Seminggu telah berlalu, dan kita terkadang memakan fast food atau makanan yang tersisa di kulkas, tapi fabian adalah baby sitter terbaik, dia bisa membuat makanan enak hanya dengan 3 bahan saja, untung fabian menawarkan menjaga diri ku dengan gratis, dan candaan nya kepada ku sudah mulai menurun, entah karena raut wajah ku yang selalu cemberut ketika melihat diri nya atau karena mungkin dia orang baik yang memikirkan perasaan suatu individu?, siapa tahu.

Kita nonton film bersama, kali ini scream 3, classic horror yang tak lekang oleh jaman, dan itu salah satu hal yang bisa membuat fabian diam terkosentrasi melihat adegan demi adegan ,sungguh hal yang luar biasa, aku bisa melihat ketampanan nya dari dekat, rahang nya yang tegas tatap matanya yang teduh dan urat urat tebal di tangan nya sungguh ciptaan tuhan paling indah, aku menyadari wajahnya menengang dan sedikit tertekan melihat adegan horror di tv, entah aku tak memperhatikan tv tapi aku melihat wajah nya seperti bioskop premier , sungguh indah, rambutnya pirang gelap seindah sutra beraroma old spice.

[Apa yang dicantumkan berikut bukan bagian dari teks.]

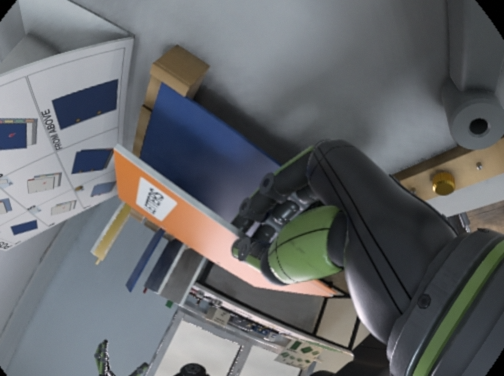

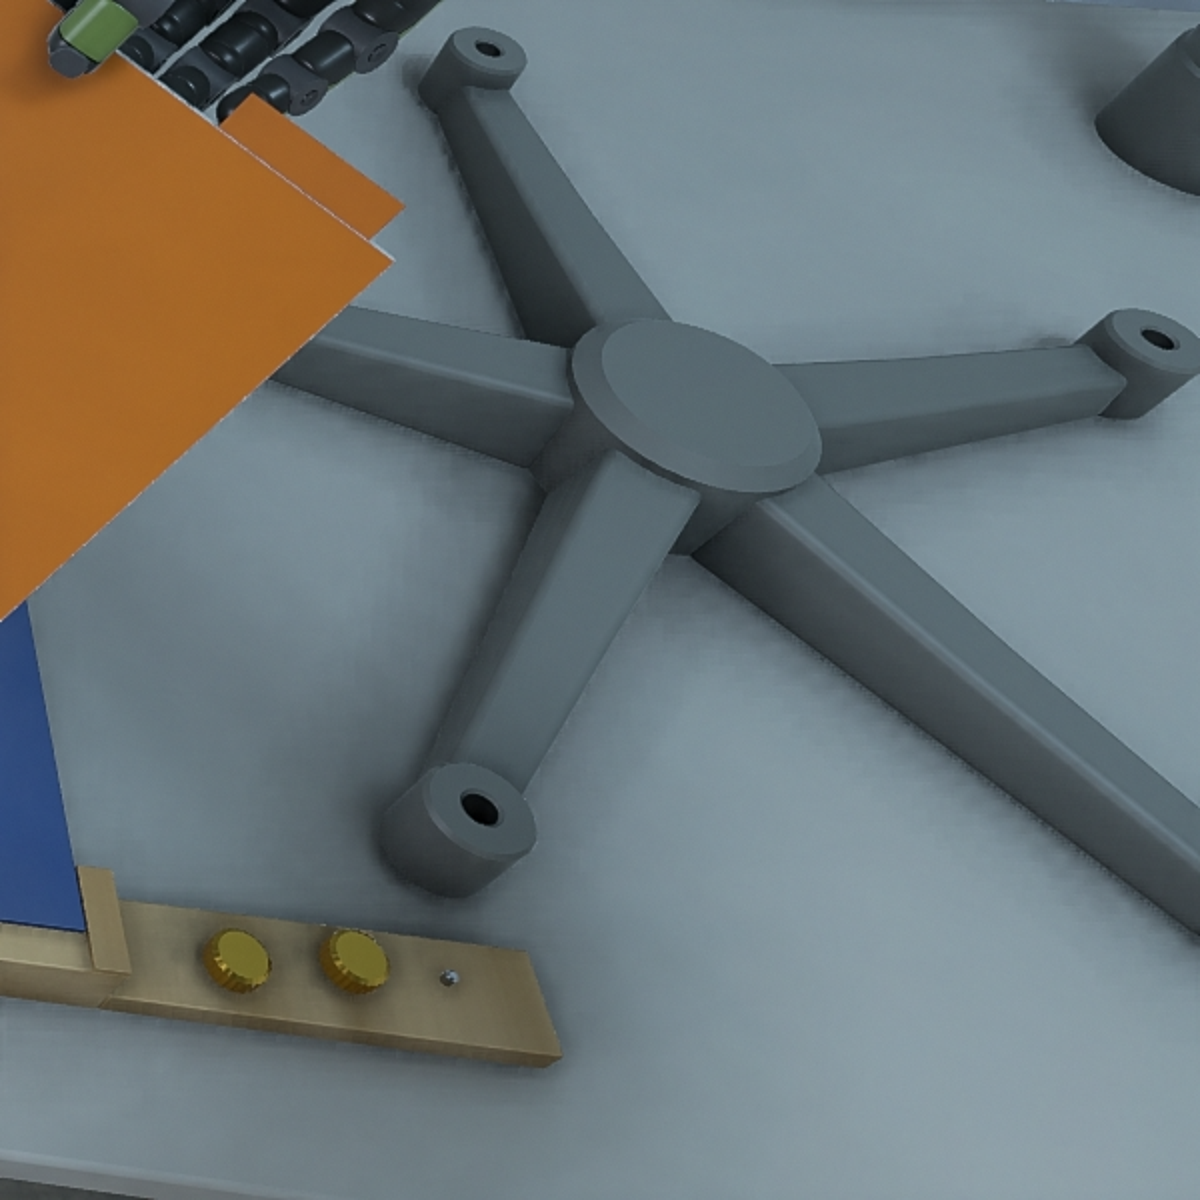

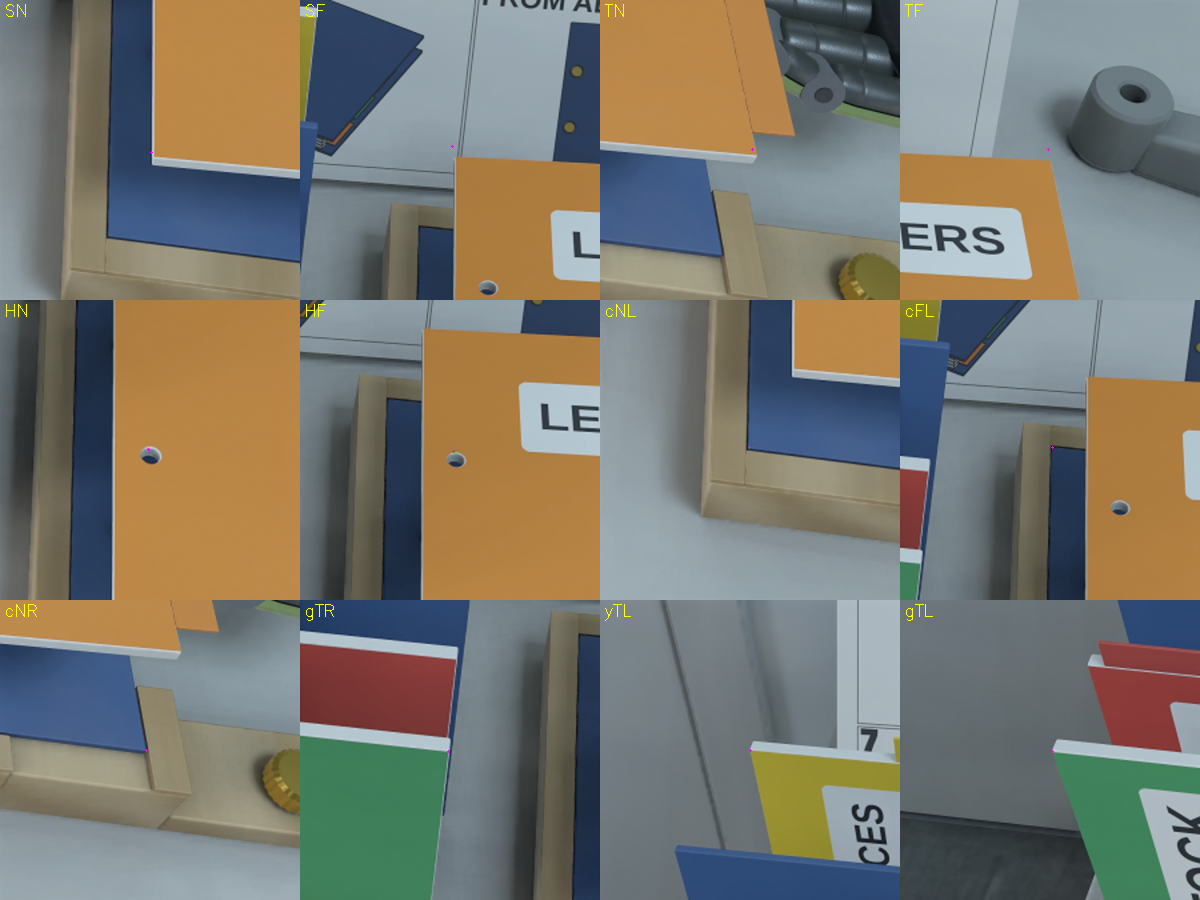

"jangan lihat aku terus , nanti kamu jatuh cinta looo" fabian bergerak dan memalingkan wajah nya menatap ku dan aku masih tetap menatap nya, rasa tegang di tangan ku mengalir ke eprut dan mental ke otak ketika aku berusaha mengatakan sesuatu, "tidak , aku tidak memperhatikan mu" namun fabian tersenyum dan mematikan tv, "well , ada saatnya kita berbicara berdua saja, kakak mu dan aku berpikir kamu menyembunyikan sesuatu dari kita, dan walau pun kamu tidak memberi tahu kami, kami akan selalu ada untuk mu" fabian dan Daniel telah mengetahui aku gay dan rekasi ku hanya terdiam, air mata mengalir ke pipi ku tanpa terasa , tangan fabian mengelap air mata ku, "kamu bisa rahasiakan ini , aku juga tahu kamu naksir aku kan?" semakin menangislah aku ketika fabian berkata seperti itu , dan aku tak berhentinya menangis , dia memeluk ku dengan erat dan membisikan di telinga ku, "aku dan Daniel akan selalu menerima mu, itu tak akan merubah segalanya" nyata nya dukungan dari fabian menyadarkan aku aku hanya butuh dukungan orang sekitar untuk come out dan mengakui identitas seksual ku, namun impuls dari pikiran ku tak ingin kehilangan dia dan berpikir ia sudah mengetahui siapa diri ku sebenar nya membuat ku memberanikan diri untuk mencium nya, bibir ku mendarat di bibir fabian yang membuat dia tersentak lalu terdiam,mata nya terlihat kaget namun ia membalas ciuman ku ,lidah kami bertemu dan saling mengulum ketika itu terjadi respon yang tak bisa biasa pun terjadi , fabian mendorong diri ku , "maaf ini tak seharus nya terjadi, aku sudah menganggap mu adik ku sendiri" katanya dan bergegas pergi dari rumah ku, meninggalkan aku yang terdiam kaget karena kejadian itu berjalan begitu cepat dan aku tak bisa memproses apa yang terjadi dengan ku , dan dirinya, takt rasa aku mulai menangis sesegukan karena mungkin saja dia jijik dengan diri ku dan tak ingin lagi mengenal diri ku.

Jam empat pagi kakak ku Daniel membangunkan aku di sofa dengan tv yang masih menyala, menanyakan keberadaan fabian namun aku tak bisa berkata apa apa dan hanya bisa mengatakan tidak tahu, minggu ini aku masuk ke sekolah seperti biasa dan menyadari fabian tidak masuk sama sekali. Hari demi hari aku menunggu agar dia masuk sekolah dan hasilnya tetap nihil, dan mendapat kabar ia pindah sekolah.